Brad DeLong posts a Wikipedia page today showing the cost of computing power over time. I adjusted it to show the cost of about 30 petaflops of computing power, which is roughly the consensus estimate of the power of the human brain. Here it is:
Don’t take this too seriously. It’s an extrapolation based on multiplying the power of the fastest/cheapest chips by several hundred, which provides a highly thoretical construct. Actually getting 30 petaflops requires building a huge machine with all these chips running in parallel—plus power supplies, air conditioning, backplanes, support circuitry, etc. etc.—which increases the cost dramatically.

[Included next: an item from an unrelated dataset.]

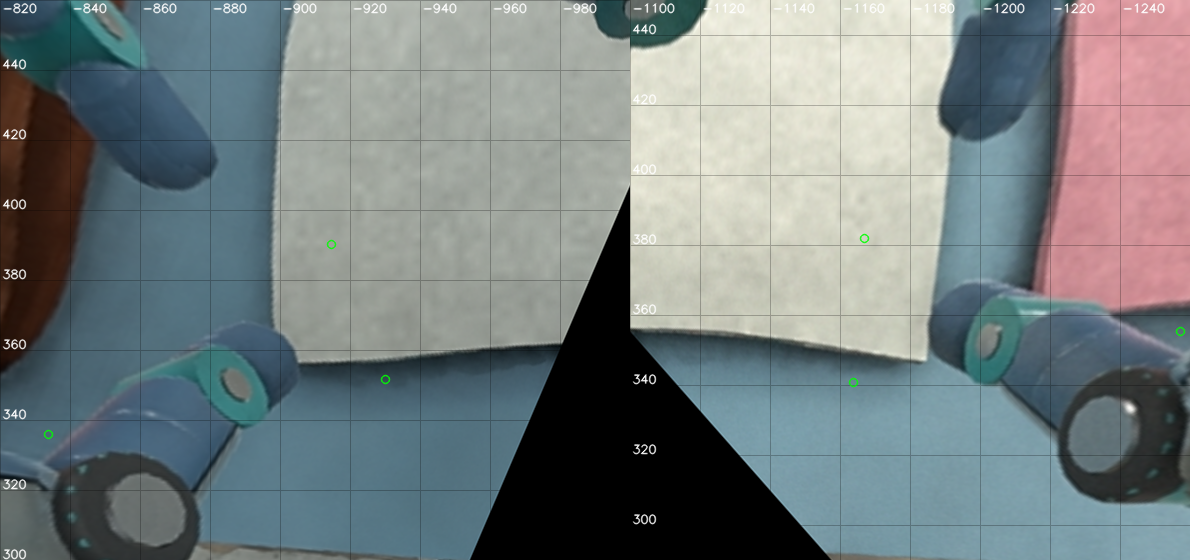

Still, as a sort of thought experiment it shows two things:
- The price of commercially-available computing power has come down about 7x in just four years.
- Even when you account for all the infrastructure, we’re really starting to get close to human-power computers at a relatively low price. This assumes that massively parallel computers turn out to be suitable for AI research, but since the brain is basically a massively parallel biological machine, this seems like a reasonable guess.
And don’t forget software! That’s almost certainly the gating item. My guess is that we’ll have affordable¹ human-power computers in another decade or so, but it will still be two or three decades before we get true AI. Needless to say, this assumes that all the AI boffins figure out how to write the code to do it.
¹By affordable, I don’t mean that you’ll be able to buy one for your desk. I mean that it will be reasonably affordable for just about any AI researcher who wants one. This is important, since software research will skyrocket when human-power computers are available to tens of thousands of researchers, not just the one or two hundred with gigantic budgets.